Multilateral Sanctions Revisited: Lessons Learned from Margaret Doxey brings together a collective of 20 women authors to pay tribute to a pioneering female scholar of sanctions. The particularity of this work lies both in its exclusively female authorship and in the framework that the authors have derived from the lifelong conceptual research work of Margaret P. Doxey. Applied throughout the book, this framework decodes state behaviour as well as the current evolution of the practice of economic sanctions. The authors provide students of sanctions with a reminder of the definition and evolution of the key concept of multilateral sanctions, which help the reader to navigate through 281 well-researched pages of text.
The first part of the book presents a precise analysis of the behaviour of each permanent member state of the United Nations Security Council in relation to using economic sanctions multilaterally, regionally and unilaterally. With a meticulous sense of detail, the authors expose the ins and outs of the political culture of each state, helping readers to understand the cautious or mixed use of sanctions by some states versus its extensive use by others. This case-by-case study of the propensity or reticence to use sanctions is a key contribution to the state of the art, since it is largely missing in the existing literature on economic sanctions.

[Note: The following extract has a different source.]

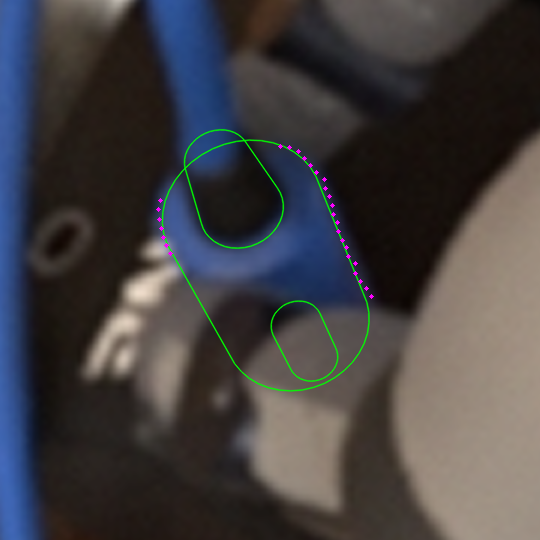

While the first part of the book focuses on the historical behaviour of the states, the second part of the book analyzes the rapid contemporary changes experienced in the practice of economic sanctions. At present, sanctions may be global, or highly targeted, or applied to specific fields such as cybersecurity and cryptocurrencies. Doxey's research once again offers a framework for reading and deciphering topical phenomena such as cyber sanctions or the evasion of economic sanctions through digital technology.
One of the key strengths of this book consists in drawing from the lessons of the past in order to decode the present and discuss prospects for the future. The authors extend Professor Doxey's work by applying her analysis of economic sanctions to recently emerging themes. Navigating between tradition and innovation, the book provides a firm foundation for the state of the art and offers a thorough overview of multilateral sanctions from the point of view of the regimes that issue them (such as Russia), as well as an analysis of their nature and their field of application. In addition, it discusses the circumvention techniques that economic actors develop to avoid the effects of sanctions.
The book contributes to our understanding—for academics, for students and for practitioners—of the complexities of both the political and economic stakes of sanctions. One limitation is that the authors do not fully construct the necessary bridge between the theoretical analysis and economic actors that would allow them to draw lessons from the research presented in this volume. If the economic sanctions primarily affect the targeted states, they also affect the economic world of private-sector actors and companies. A stronger bridge between theory and applied practice could have produced a guide for economic actors to current trends and risks in light of the evolving practice of sanctions.
In conclusion, Multilateral Sanctions Revisited: Lessons Learned from Margaret Doxey is a thought-provoking book that provides a comprehensive understanding of the current ecosystem of economic sanctions.